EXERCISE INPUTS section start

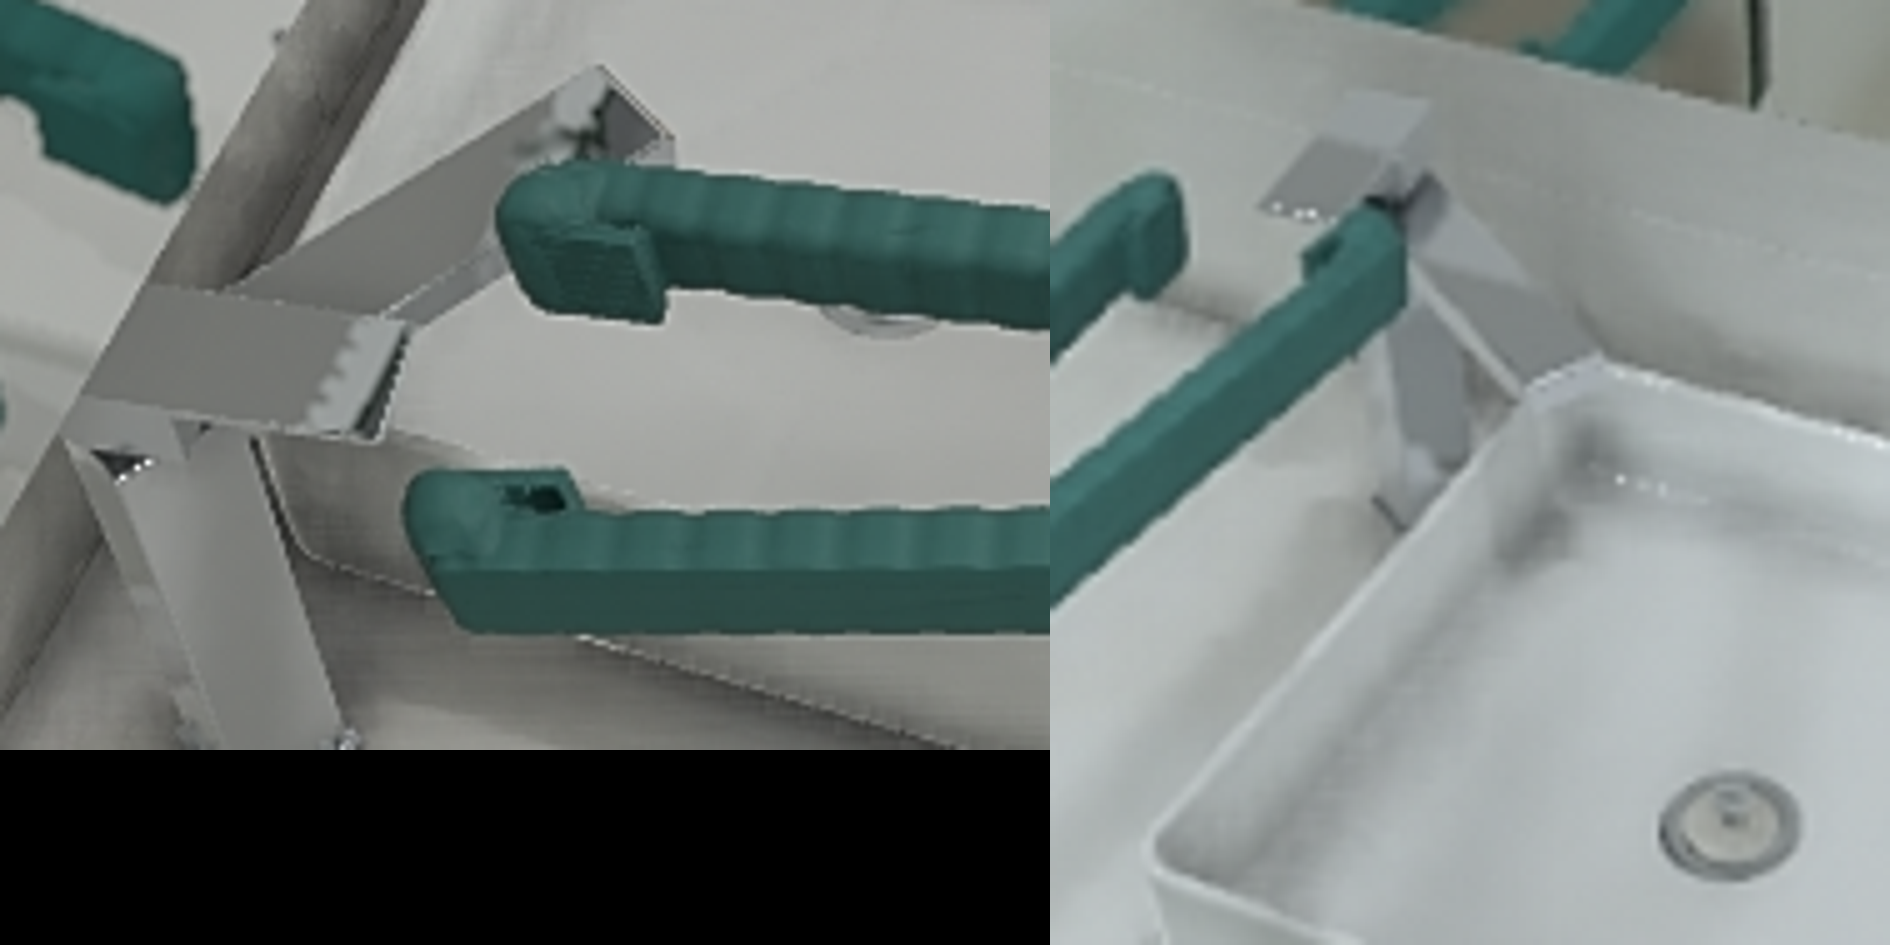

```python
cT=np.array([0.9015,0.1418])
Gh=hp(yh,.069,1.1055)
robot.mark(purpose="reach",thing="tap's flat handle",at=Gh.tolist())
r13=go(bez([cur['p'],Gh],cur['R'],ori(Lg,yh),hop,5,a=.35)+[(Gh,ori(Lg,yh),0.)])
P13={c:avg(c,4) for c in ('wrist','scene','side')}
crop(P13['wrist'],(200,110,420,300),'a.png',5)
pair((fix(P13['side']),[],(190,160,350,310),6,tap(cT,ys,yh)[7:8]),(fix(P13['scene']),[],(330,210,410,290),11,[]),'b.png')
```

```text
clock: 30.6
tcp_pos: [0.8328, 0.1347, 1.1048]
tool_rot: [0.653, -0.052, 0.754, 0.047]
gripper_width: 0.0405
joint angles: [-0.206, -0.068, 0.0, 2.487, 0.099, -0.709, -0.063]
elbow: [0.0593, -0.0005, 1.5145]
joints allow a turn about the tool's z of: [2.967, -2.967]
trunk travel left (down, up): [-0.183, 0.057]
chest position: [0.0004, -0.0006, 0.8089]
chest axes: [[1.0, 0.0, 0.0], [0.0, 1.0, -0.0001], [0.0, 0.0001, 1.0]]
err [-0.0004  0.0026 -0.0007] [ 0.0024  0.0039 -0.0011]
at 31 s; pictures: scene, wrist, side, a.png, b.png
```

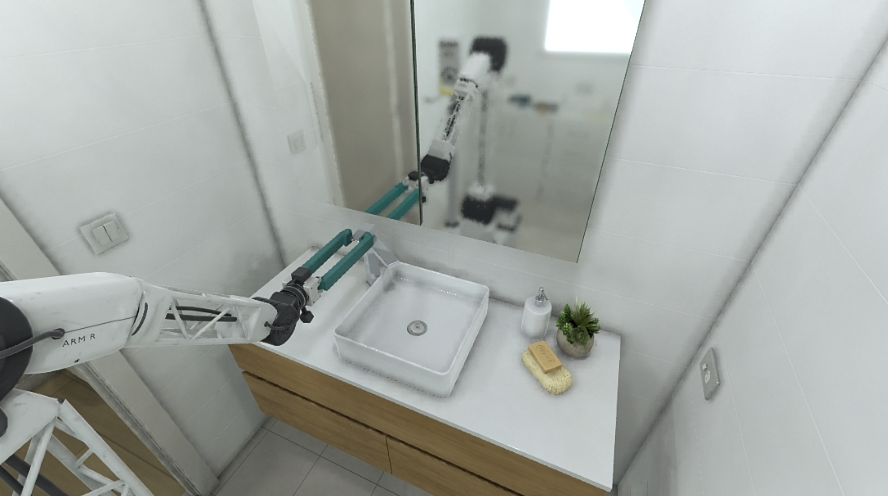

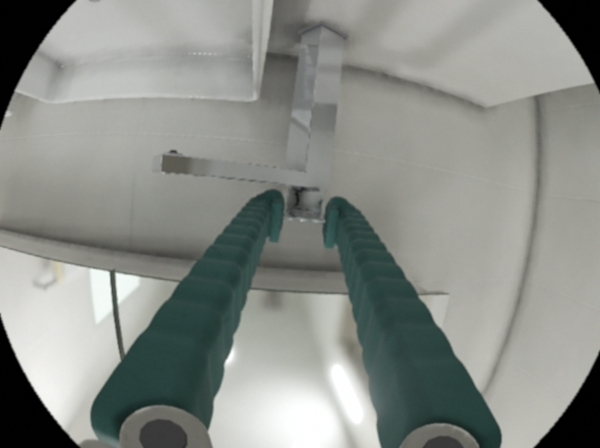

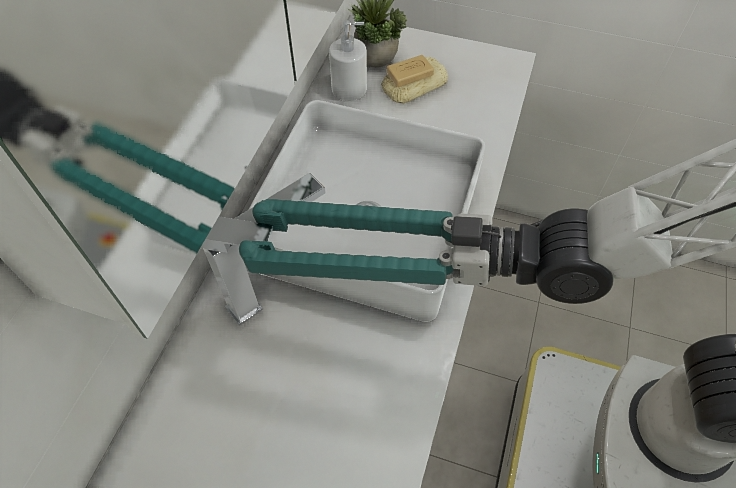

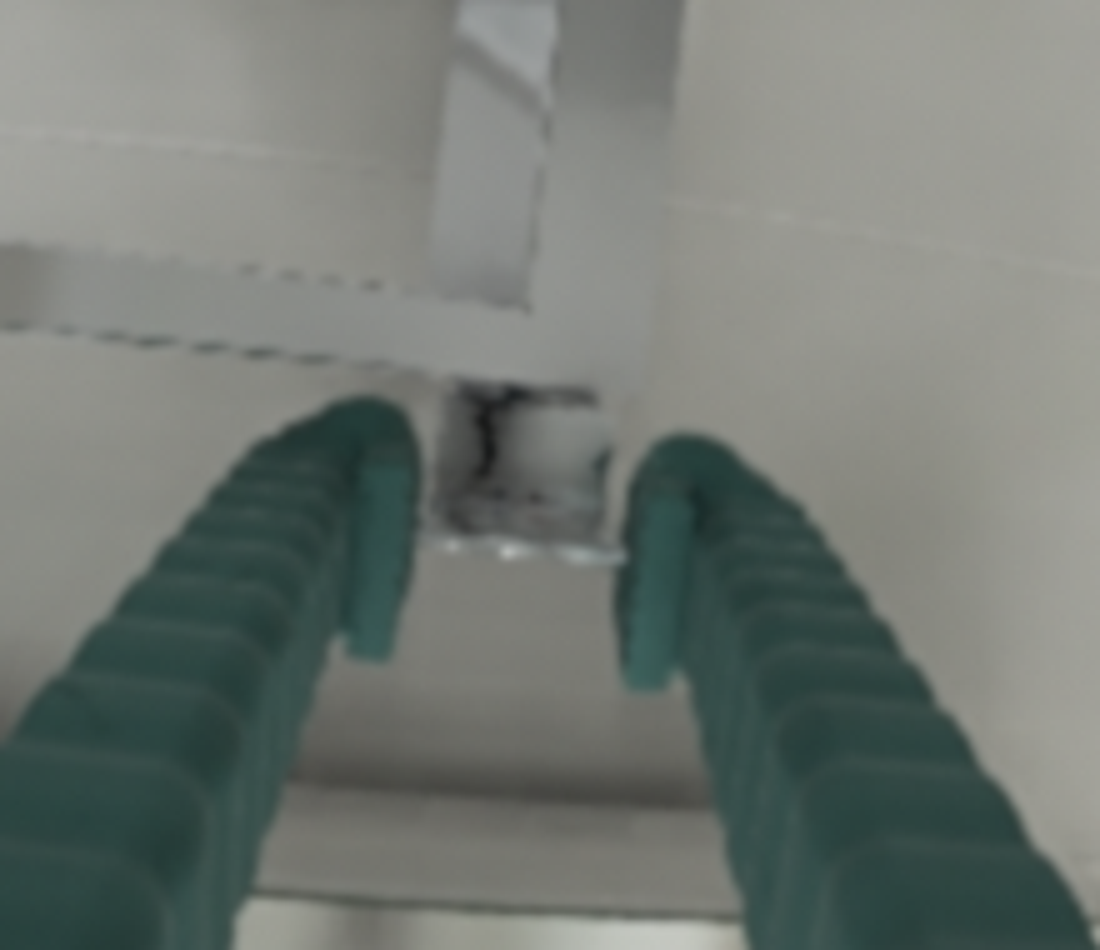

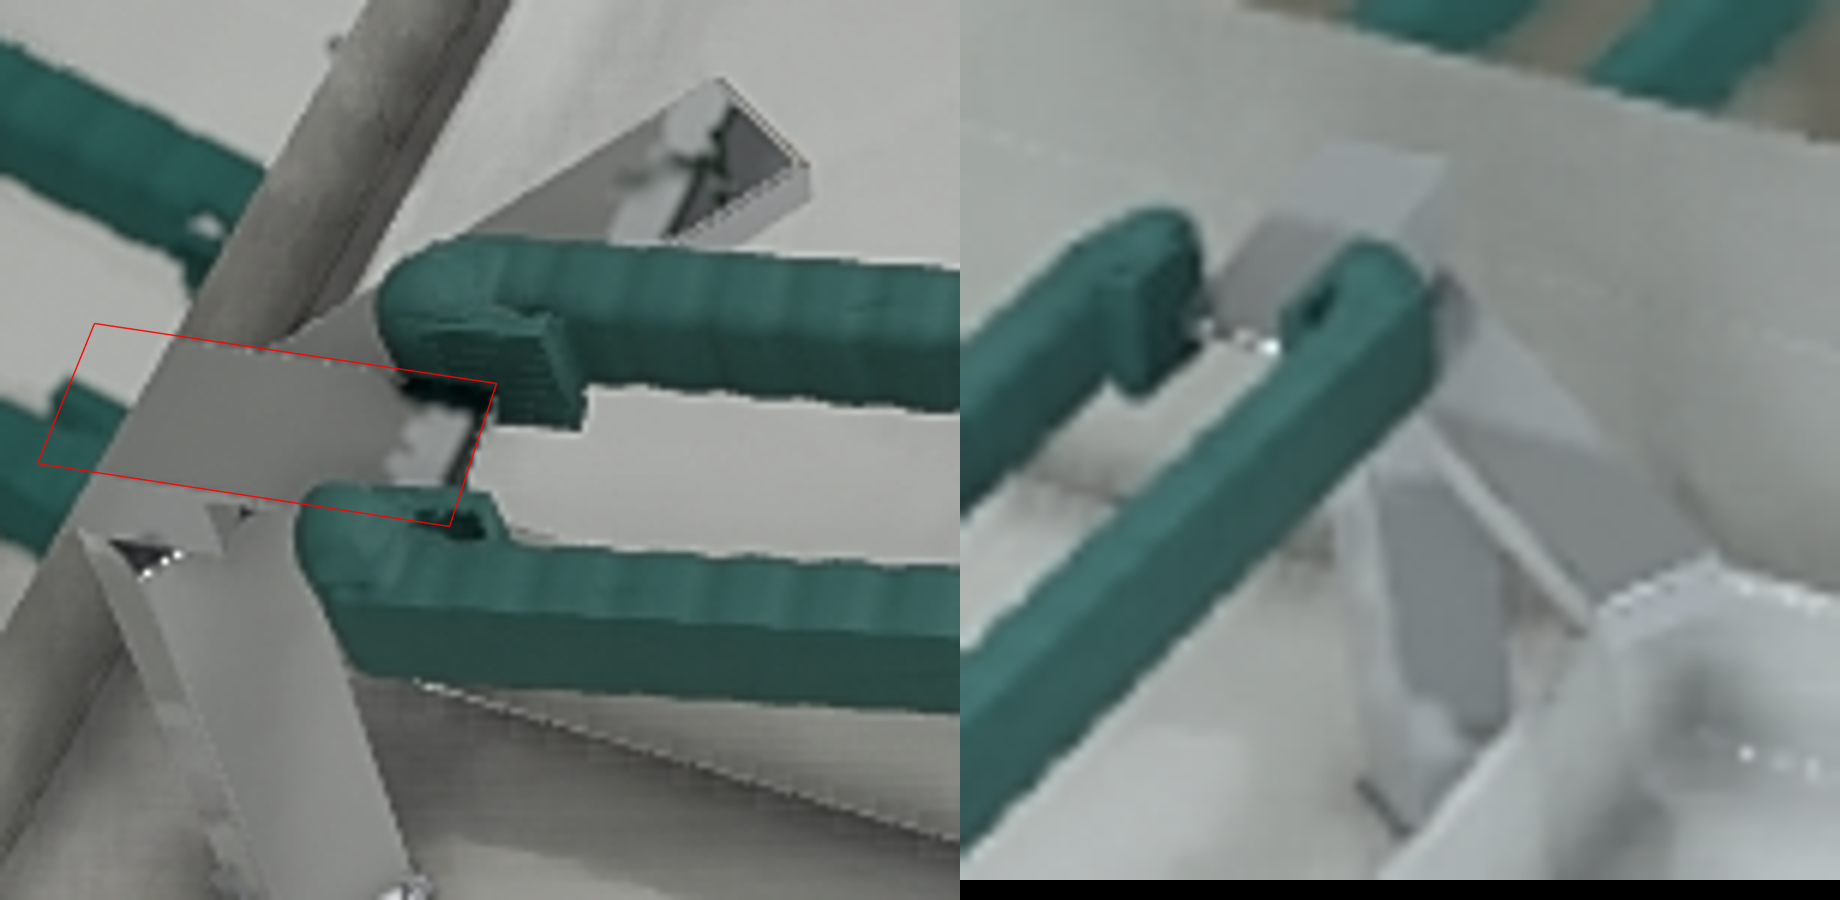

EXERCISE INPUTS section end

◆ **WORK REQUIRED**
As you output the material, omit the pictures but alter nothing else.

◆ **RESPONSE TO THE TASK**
```python
cT=np.array([0.9015,0.1418])
Gh=hp(yh,.069,1.1055)
robot.mark(purpose="reach",thing="tap's flat handle",at=Gh.tolist())
r13=go(bez([cur['p'],Gh],cur['R'],ori(Lg,yh),hop,5,a=.35)+[(Gh,ori(Lg,yh),0.)])
P13={c:avg(c,4) for c in ('wrist','scene','side')}
crop(P13['wrist'],(200,110,420,300),'a.png',5)
pair((fix(P13['side']),[],(190,160,350,310),6,tap(cT,ys,yh)[7:8]),(fix(P13['scene']),[],(330,210,410,290),11,[]),'b.png')
```

```text
clock: 30.6
tcp_pos: [0.8328, 0.1347, 1.1048]
tool_rot: [0.653, -0.052, 0.754, 0.047]
gripper_width: 0.0405
joint angles: [-0.206, -0.068, 0.0, 2.487, 0.099, -0.709, -0.063]
elbow: [0.0593, -0.0005, 1.5145]
joints allow a turn about the tool's z of: [2.967, -2.967]
trunk travel left (down, up): [-0.183, 0.057]
chest position: [0.0004, -0.0006, 0.8089]
chest axes: [[1.0, 0.0, 0.0], [0.0, 1.0, -0.0001], [0.0, 0.0001, 1.0]]
err [-0.0004  0.0026 -0.0007] [ 0.0024  0.0039 -0.0011]
at 31 s; pictures: scene, wrist, side, a.png, b.png
```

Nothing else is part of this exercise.